THE SECOND: After our release from Denizli prison, I was sitting on the top floor of the well-known Hotel Şehir. The graceful dancing of the leaves, branches, and trunks of the poplar trees in the fine gardens opposite me, each with a rapturous motion like a circle of dervishes touched by the breeze, pained my heart, which was already grieving at being parted from my brothers and finding myself alone. Suddenly I thought of fall and winter, and a kind of heedlessness overcame me. I pitied those graceful, swaying poplars and joyful living creatures so much that my eyes began to brim with tears. Since they reminded me of the deaths and separations which lie beneath the ornamented veil of the cosmic façade, the grief at a world full of death and separation took me in its grip and began to squeeze me. But then the light of the Muhammadan Truth came and changed that grief to joy. Indeed, I felt eternally grateful to the person of Muhammad, upon him be peace and blessings, for the help and consolation that came to me at that time, for only a single instance of the boundless grace of that light for me, as for all believers and everyone. It was as follows:
The heedlessness that had overcome me had shown me that these blessed and delicate creatures only appear in the season of summer in a purposeless and fruitless life. Their movements were not due to joy; rather they were trembling at the thought of death, separation, and the journey to nonexistence. This view was deeply injurious to my passionate desire for permanence, to my love of beauty and my compassion for all creatures and living things.
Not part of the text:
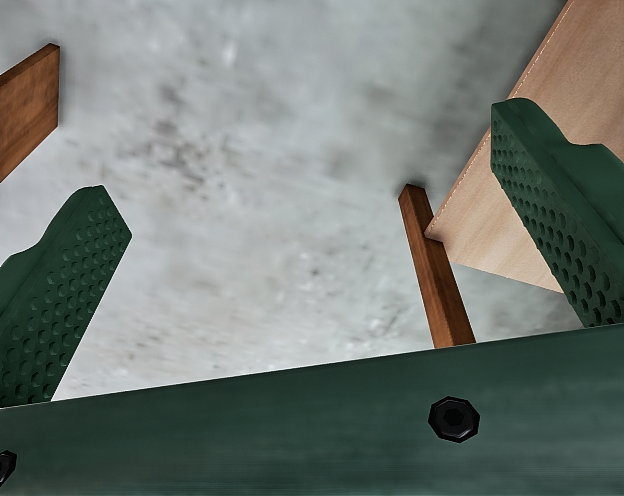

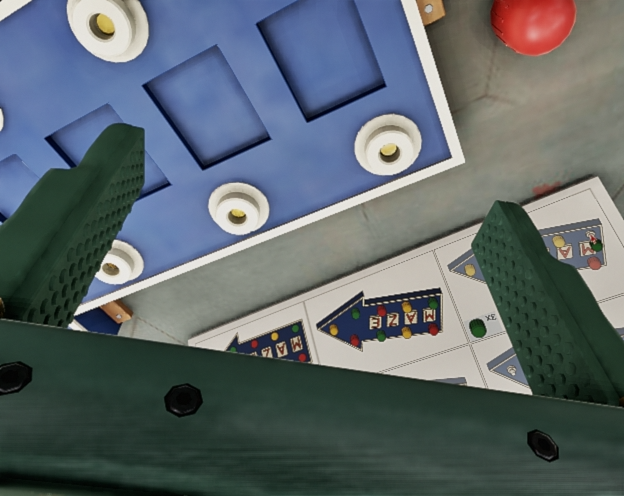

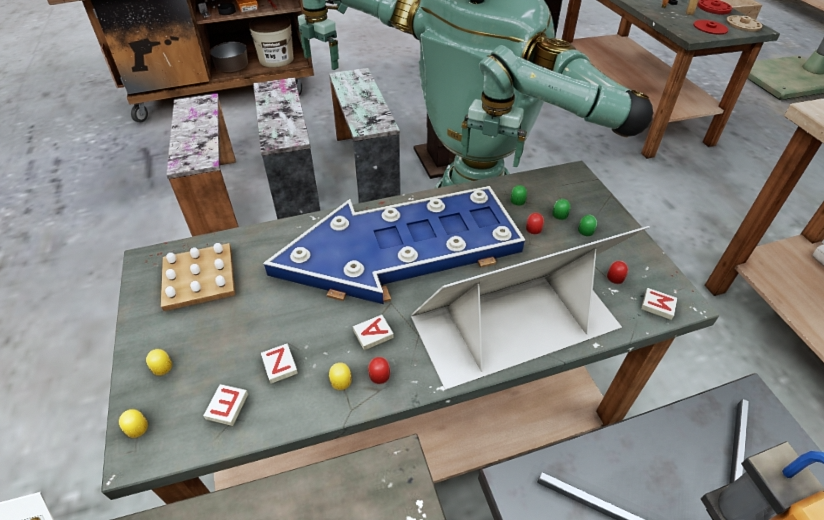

This way of thinking transformed the world into a kind of Hell and my intellect into an instrument of torture. But just at that point, the light that Prophet Muhammad, upon him be peace and blessings, brought as a gift for humanity lifted the veil and showed that rather than extinction, non-existence, nothingness, futility, or separation, the existence of these poplar trees had as many meanings and purposes as the number of their leaves. Moreover, it revealed that they had several duties and that their lives yielded many results, as follows:
One kind relates to the All-Majestic Maker’s Names. For example, everyone applauds and congratulates an engineer who makes an extraordinary machine. By carrying out its functions properly, the machine in turn can be said to congratulate and applaud its engineer. Every created being in the universe is such a machine and congratulates and applauds its Maker.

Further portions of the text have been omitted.